Does Noonan Syndrome Increase Malignant Hyperthermia Susceptibility?
Posted in 2012
Literature Review: Searches of the National Library of Medicine were completed using keywords: “malignant hyperthermia”, “Noonan syndrome”, “pediatric anesthesia complications”, “King-Denborough syndrome”. All articles pertaining to anesthetic management and perioperative complications in patients with Noonan syndrome were reviewed. Articles that delineated between Noonan syndrome and King-Denborough syndrome were also reviewed.
Background: Noonan syndrome is often described as a “Male Turner syndrome” presenting with pterygium colli, short stature, pectus excavatum, webbed neck, down-slanting palpebral fissures and eyelid ptosis, and congenital heart disease (most commonly, pulmonary artery valvular stenosis). King-Denborough syndrome presents with a very similar phenotypic appearance and has a known link to MH susceptibility. There is a commonly held belief that patients with Noonan syndrome also have increased susceptibility to MH (Benca and Hogan, 2009).
Evidence Thus Far: Hunter et al. (1975) reported an evaluation of the association between MH and Noonan syndrome using creatine phosphokinase (CPK) levels. King and Denborough (1972) had previously described a subgroup of King-Denborough syndrome patients with elevated CPK levels. Hunter et al. described an 11 year old boy with Noonan syndrome and consistently elevated serum CPK levels. This patient underwent 4 uneventful surgical procedures with a total of 190 minutes exposure to halothane and 1 exposure to succinylcholine. Even with the use of these triggering agents, there was no MH in this child.
Lee et al. (2001) reported a case series of 60 Noonan syndrome patients who underwent surgery to fix spinal deformities. The author describes one case of MH in the 60 patients included in the study. In this report, the diagnostic criteria for Noonan syndrome were not described, nor were any details about the purported MH event. One of the coauthors wrote in a letter to the Lancet (Pinsky, 1972) that “it can be argued that most patients with the syndrome are not at risk.”

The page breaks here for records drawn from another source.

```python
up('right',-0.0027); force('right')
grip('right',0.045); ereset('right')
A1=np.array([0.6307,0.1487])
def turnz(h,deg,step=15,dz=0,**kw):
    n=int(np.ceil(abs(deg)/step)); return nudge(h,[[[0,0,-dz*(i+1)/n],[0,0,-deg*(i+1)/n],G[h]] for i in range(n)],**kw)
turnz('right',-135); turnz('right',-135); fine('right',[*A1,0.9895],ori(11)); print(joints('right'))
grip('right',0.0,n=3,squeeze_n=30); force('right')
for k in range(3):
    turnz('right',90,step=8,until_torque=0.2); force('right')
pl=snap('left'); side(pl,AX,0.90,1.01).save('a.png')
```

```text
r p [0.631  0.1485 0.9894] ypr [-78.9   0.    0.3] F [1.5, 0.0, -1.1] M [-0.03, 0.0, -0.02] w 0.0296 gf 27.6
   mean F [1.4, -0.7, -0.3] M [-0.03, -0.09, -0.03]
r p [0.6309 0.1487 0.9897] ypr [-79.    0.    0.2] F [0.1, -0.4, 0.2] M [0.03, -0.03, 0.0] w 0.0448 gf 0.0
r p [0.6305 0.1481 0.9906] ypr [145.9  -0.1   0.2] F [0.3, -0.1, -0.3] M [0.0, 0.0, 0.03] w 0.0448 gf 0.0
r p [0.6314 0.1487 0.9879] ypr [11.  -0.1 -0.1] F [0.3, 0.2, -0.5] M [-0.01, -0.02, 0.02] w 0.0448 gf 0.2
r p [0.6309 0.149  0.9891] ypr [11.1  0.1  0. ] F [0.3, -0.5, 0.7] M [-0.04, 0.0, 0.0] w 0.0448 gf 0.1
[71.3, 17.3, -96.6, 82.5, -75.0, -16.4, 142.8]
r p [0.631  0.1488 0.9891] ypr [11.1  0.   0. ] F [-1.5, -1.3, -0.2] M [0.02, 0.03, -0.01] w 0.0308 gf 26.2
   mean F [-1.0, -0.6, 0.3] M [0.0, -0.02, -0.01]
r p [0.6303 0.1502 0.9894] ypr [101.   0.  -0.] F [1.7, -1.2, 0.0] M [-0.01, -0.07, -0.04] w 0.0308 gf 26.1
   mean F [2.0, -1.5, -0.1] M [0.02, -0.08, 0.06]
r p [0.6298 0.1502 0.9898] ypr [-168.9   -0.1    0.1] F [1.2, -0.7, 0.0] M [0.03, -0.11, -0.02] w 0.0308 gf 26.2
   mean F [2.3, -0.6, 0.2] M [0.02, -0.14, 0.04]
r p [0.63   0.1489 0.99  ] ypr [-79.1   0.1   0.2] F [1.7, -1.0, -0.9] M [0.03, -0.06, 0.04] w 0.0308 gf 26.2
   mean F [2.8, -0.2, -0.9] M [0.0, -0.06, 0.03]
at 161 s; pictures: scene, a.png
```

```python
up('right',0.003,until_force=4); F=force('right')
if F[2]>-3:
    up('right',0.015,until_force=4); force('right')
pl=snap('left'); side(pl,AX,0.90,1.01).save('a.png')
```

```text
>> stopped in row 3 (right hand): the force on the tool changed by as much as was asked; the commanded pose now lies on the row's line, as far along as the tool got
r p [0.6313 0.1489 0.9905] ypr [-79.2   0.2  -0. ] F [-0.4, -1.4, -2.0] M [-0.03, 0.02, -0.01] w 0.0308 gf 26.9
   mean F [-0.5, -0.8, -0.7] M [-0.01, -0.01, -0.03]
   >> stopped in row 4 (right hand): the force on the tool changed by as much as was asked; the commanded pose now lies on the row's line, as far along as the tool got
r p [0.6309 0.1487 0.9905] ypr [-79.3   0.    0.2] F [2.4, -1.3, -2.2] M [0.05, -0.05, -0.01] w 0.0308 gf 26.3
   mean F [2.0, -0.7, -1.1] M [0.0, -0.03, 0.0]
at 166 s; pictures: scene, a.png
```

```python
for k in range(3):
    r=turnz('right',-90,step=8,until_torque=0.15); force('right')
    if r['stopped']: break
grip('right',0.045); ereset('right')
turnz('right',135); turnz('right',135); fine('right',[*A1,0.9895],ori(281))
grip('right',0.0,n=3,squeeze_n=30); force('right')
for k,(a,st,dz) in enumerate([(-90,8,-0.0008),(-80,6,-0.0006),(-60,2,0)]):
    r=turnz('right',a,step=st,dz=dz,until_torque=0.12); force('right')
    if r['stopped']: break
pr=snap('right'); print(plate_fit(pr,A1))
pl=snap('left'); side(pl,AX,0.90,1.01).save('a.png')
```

Author Commentary: The “evidence” supporting increased susceptibility to MH in patients with Noonan syndrome is extremely weak. We believe there is only one purported case (Lee, 2001), for which the details are unknown. Since the physical characteristics of Noonan syndrome are similar to King-Denborough syndrome (known to be at increased risk of MH susceptibility), we believe that it is possible that a King-Denborough syndrome child could be mislabeled as Noonan syndrome. This assumption preceded the identification of the genetic basis of these disorders. King-Denborough syndrome has been linked to a mutation on chromosome 19 located near the gene that encodes the ryanodine receptor whereas Noonan syndrome is associated with a mutation on chromosome 12.
We recently reviewed the anesthetic records (at the Children’s Hospital of Philadelphia) of patients with Noonan syndrome that received triggering anesthetic agents. In 34 patients, there were no incidents of MH in 113 anesthetics. Taking this evidence into account, along with the absence of proof of a Noonan syndrome -MH link in the literature, we conclude that there is no need for MH precautions in Noonan syndrome patients.